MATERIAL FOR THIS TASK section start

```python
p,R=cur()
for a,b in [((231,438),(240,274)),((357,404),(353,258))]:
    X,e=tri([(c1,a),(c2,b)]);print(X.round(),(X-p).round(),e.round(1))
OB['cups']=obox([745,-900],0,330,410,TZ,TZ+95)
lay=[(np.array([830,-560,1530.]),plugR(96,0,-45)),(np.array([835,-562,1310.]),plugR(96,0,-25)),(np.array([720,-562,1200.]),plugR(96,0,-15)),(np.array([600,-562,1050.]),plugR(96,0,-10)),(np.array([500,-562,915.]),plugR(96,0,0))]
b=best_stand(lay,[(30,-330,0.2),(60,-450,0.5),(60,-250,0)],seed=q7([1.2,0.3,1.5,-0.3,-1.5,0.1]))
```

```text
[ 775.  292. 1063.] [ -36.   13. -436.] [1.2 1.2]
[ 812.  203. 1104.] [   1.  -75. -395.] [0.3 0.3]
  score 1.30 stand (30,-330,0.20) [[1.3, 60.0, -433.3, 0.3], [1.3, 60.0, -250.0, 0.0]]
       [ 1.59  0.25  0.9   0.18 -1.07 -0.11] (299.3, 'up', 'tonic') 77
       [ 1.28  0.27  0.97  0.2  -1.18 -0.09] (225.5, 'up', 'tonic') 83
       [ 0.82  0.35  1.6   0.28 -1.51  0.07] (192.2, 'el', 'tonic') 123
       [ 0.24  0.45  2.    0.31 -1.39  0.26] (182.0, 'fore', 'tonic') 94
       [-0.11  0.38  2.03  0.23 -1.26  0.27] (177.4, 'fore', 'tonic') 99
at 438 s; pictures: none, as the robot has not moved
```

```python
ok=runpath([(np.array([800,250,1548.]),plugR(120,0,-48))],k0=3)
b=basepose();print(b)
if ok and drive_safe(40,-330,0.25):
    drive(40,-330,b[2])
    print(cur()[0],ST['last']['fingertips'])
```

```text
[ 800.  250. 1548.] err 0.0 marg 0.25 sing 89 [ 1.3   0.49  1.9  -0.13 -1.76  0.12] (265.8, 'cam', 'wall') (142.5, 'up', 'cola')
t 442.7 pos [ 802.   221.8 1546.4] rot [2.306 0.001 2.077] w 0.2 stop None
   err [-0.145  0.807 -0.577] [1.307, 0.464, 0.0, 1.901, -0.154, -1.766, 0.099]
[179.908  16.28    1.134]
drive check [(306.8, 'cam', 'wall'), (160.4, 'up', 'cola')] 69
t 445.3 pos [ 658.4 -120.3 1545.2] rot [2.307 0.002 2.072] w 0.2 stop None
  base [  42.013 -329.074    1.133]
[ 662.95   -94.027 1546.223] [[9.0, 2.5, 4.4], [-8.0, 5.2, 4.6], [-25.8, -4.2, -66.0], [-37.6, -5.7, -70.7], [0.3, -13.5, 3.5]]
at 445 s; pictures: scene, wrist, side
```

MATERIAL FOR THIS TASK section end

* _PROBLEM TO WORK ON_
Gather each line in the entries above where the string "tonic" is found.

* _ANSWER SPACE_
       [ 1.59  0.25  0.9   0.18 -1.07 -0.11] (299.3, 'up', 'tonic') 77
       [ 1.28  0.27  0.97  0.2  -1.18 -0.09] (225.5, 'up', 'tonic') 83
       [ 0.82  0.35  1.6   0.28 -1.51  0.07] (192.2, 'el', 'tonic') 123
       [ 0.24  0.45  2.    0.31 -1.39  0.26] (182.0, 'fore', 'tonic') 94
       [-0.11  0.38  2.03  0.23 -1.26  0.27] (177.4, 'fore', 'tonic') 99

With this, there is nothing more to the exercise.